Location
- Country: Italy

Information
- Denomination: Roman Catholic
- Rite: Latin Rite
- Established: 1968

Current leadership
- Pope: Francis
- Titular Archbishop: Charles John Brown

= Titular Archbishop of Aquileia =

Position in the Roman Catholic Church

The Titular Archbishop of Aquileia is the head of a titular see of the Roman Catholic church. The title is currently held by Charles John Brown, the Apostolic Nuncio to Philippines.

==History==
The titular see is one of the last vestiges of the once powerful Patriarchate of Aquileia. It was suppressed in the eighteenth century. In 1968 Aquileia became a titular non-residential archbishopric. Among the more recent holders were:

- Joseph Cardinal Höffner (6 January 1969 – 24 February 1969)
- Michele Cecchini (26 Feb 1969 – 26 April 1989)
- Marcello Costalunga (10 December 1990 – 5 May 2010)
- Charles John Brown (26 November 2011 – present)

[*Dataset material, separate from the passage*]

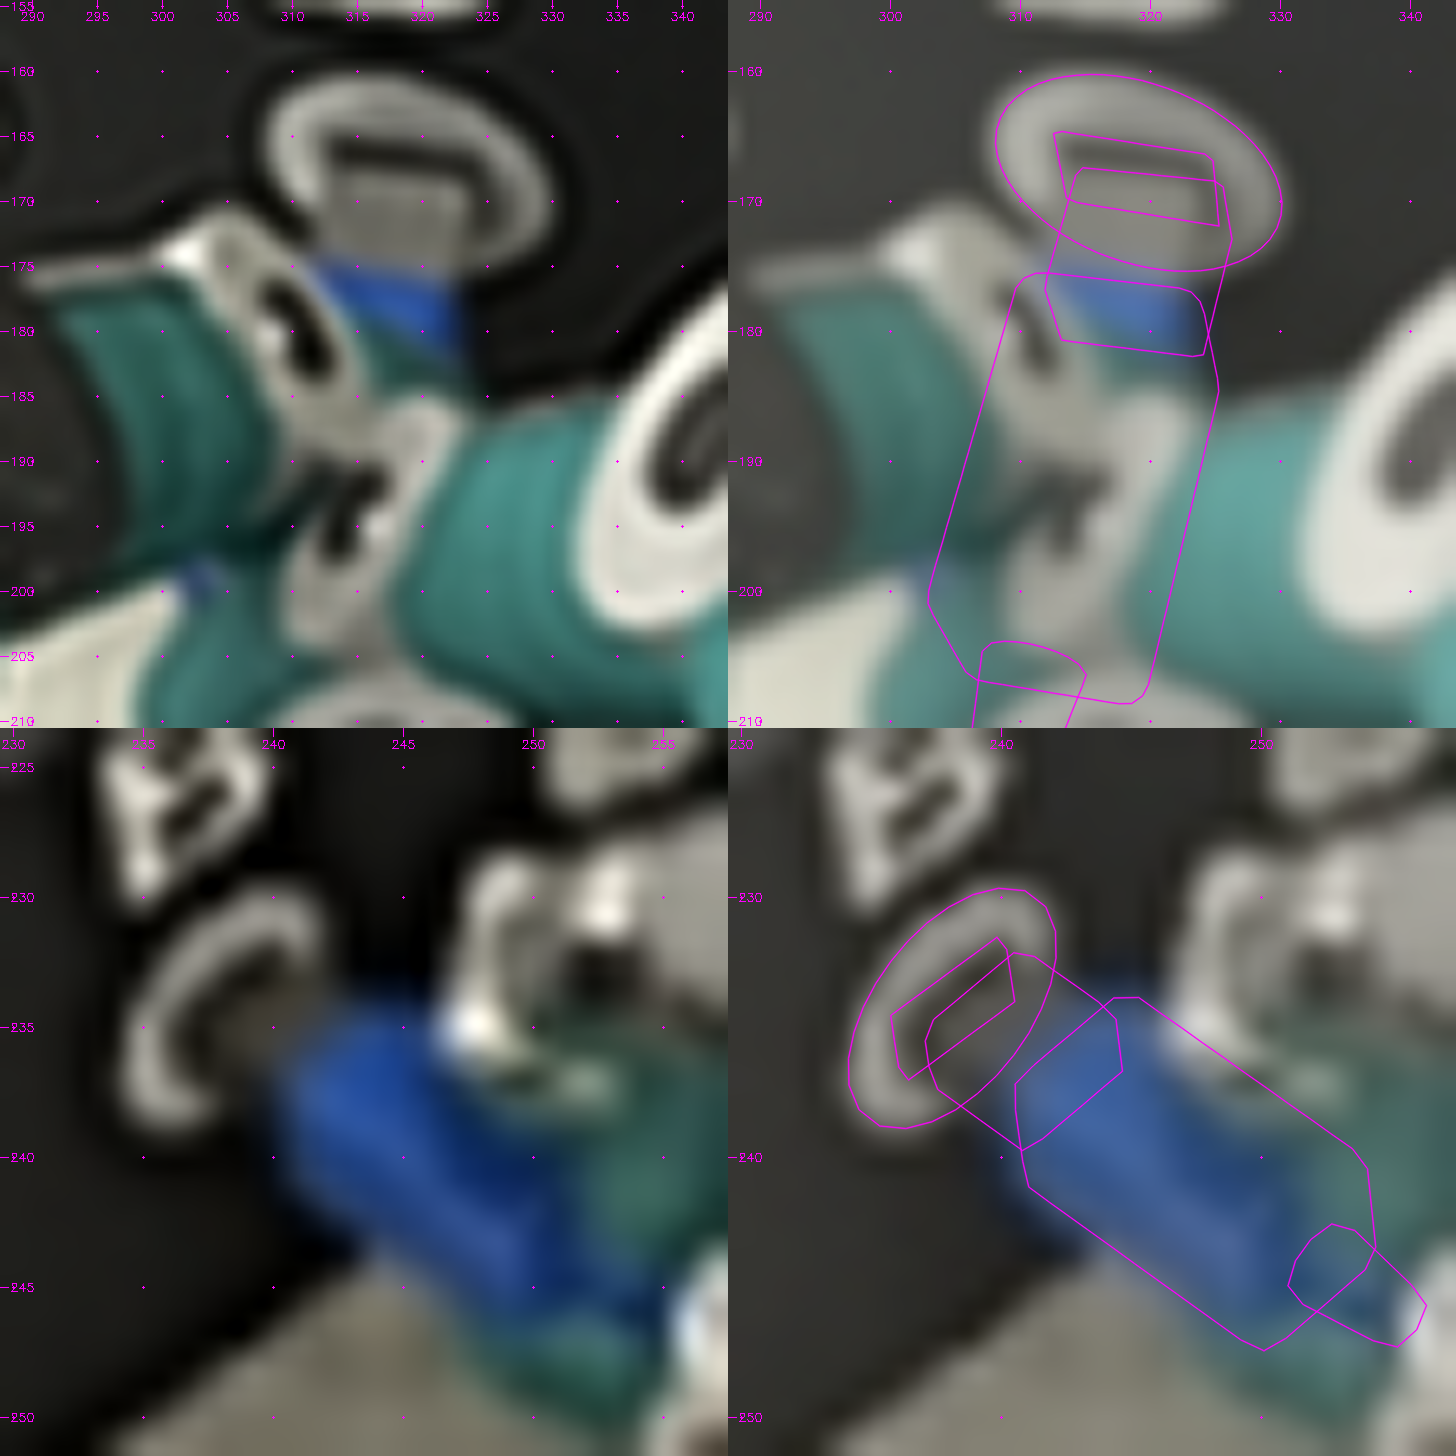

The office of Patriarch of Aquileia had become contentious with both the Republic of Venice and the Habsburg Empire contesting the right to nominate the Archbishop because both Venetian and Austrian Dioceses were subject to the Patriarchate.

In 1751 with the 6 July bull Injunctio Nobis, Pope Benedict XIV divided the patriarchate into two archdioceses; one at Udine, with Venetian Friuli for its territory, the other at Gorizia, with jurisdiction over Austrian Friuli. Of the ancient patriarchate there remained but the parish church of Aquileia. It was made immediately subject to the Apostolic See and to its rector was granted the right of using episcopal insignia seven times in the year.